Oregon: According to recent University of Oregon zebrafish research, gut microbes encourage specialized cells to remove extra connections from brain circuits that regulate social behaviour. Normal social behaviour cannot be developed without pruning.
Additionally, the researchers discovered that mice and zebrafish have similar "social" neurons. This suggests that the results might apply to other species and may also point to potential treatments for a variety of neurodevelopmental conditions.
"This is a big step forward," said UO neuroscientist Judith Eisen, who co-led the work with neuroscientist Philip Washbourne. "It also sheds light on things that are going on in larger, furrier animals." The team reports their findings in two new papers, published in PLOS Biology and BMC Genomics.

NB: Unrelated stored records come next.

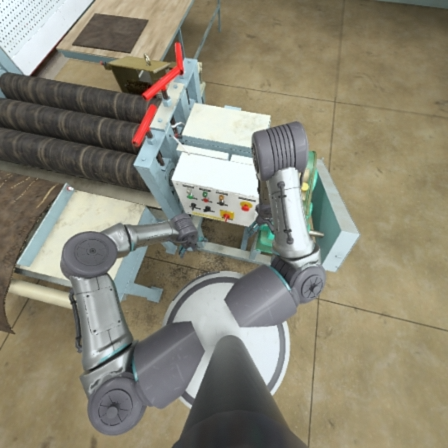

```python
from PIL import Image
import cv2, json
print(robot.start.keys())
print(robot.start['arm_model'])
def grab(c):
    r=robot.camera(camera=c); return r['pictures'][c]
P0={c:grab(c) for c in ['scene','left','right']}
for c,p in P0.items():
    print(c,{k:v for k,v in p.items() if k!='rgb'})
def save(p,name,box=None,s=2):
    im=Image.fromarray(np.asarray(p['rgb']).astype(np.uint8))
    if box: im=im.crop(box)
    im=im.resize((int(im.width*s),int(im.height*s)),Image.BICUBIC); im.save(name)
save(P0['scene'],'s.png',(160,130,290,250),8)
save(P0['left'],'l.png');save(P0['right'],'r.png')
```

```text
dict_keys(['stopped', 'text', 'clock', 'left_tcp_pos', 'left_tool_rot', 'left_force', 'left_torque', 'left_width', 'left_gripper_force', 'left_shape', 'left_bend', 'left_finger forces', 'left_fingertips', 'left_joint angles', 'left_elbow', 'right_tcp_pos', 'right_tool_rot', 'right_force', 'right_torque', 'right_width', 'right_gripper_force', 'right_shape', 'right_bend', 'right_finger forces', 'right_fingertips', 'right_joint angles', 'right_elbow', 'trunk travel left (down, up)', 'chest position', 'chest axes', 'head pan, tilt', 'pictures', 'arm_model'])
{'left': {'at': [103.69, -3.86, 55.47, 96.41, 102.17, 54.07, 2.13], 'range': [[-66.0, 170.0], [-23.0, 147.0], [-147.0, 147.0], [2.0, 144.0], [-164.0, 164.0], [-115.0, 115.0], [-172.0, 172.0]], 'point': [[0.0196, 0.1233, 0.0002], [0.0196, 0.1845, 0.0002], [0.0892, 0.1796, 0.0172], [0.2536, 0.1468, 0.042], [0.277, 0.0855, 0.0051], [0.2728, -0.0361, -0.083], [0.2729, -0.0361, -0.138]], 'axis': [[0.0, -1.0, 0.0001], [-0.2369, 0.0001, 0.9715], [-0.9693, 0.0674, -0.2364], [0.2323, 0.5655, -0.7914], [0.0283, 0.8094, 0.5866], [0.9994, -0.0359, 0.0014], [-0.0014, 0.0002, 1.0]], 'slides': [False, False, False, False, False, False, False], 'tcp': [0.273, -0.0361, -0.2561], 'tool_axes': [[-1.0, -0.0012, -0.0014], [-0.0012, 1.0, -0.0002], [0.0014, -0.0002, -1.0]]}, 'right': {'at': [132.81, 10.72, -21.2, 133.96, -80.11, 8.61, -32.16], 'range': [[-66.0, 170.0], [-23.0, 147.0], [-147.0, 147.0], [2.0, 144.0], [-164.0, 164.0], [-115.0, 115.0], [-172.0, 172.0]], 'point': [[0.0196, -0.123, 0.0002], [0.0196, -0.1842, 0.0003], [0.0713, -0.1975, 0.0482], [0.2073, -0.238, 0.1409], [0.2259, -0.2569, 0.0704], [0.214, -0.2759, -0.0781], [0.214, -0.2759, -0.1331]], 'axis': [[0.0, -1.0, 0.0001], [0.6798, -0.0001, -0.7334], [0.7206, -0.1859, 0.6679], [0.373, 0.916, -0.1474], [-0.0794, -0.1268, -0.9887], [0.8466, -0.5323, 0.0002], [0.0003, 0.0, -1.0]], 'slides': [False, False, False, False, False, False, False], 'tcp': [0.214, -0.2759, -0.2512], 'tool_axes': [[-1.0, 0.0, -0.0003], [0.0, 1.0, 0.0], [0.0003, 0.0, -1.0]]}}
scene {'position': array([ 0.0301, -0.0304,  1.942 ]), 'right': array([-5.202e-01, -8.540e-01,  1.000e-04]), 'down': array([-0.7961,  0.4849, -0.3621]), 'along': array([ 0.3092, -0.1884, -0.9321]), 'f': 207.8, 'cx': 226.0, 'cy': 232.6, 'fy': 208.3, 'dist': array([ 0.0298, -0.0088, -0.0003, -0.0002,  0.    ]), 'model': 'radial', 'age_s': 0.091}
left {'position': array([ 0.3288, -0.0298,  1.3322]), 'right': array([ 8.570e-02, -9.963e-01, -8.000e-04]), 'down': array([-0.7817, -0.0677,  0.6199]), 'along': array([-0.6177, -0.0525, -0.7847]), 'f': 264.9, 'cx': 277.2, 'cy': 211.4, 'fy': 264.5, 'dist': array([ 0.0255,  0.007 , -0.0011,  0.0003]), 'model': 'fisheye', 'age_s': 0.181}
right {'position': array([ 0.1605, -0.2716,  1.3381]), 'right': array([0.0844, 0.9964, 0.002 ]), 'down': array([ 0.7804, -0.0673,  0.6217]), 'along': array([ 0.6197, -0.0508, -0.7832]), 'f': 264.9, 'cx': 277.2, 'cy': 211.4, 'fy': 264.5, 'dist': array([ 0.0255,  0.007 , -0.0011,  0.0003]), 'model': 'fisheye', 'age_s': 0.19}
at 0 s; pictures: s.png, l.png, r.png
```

Washbourne's lab has previously discovered a group of neurons in the zebrafish brain that is necessary for a specific type of social interaction, despite the fact that social behaviour is a complex phenomenon involving many different parts of the brain. Two zebrafish will typically approach and swim side by side if they can see each other through a glass wall. However, zebrafish lacking these neurons don't exhibit any interest.
Here, the team discovered a pathway connecting gut microbes to these brain neurons. Gut microbes encouraged microglia, a type of cell, to cut back on extra connections between neurons in healthy fish. Pruning is a normal component of the development of a healthy brain. Extraneous neural connections, like clutter on a counter, can obstruct important ones, resulting in jumbled messages.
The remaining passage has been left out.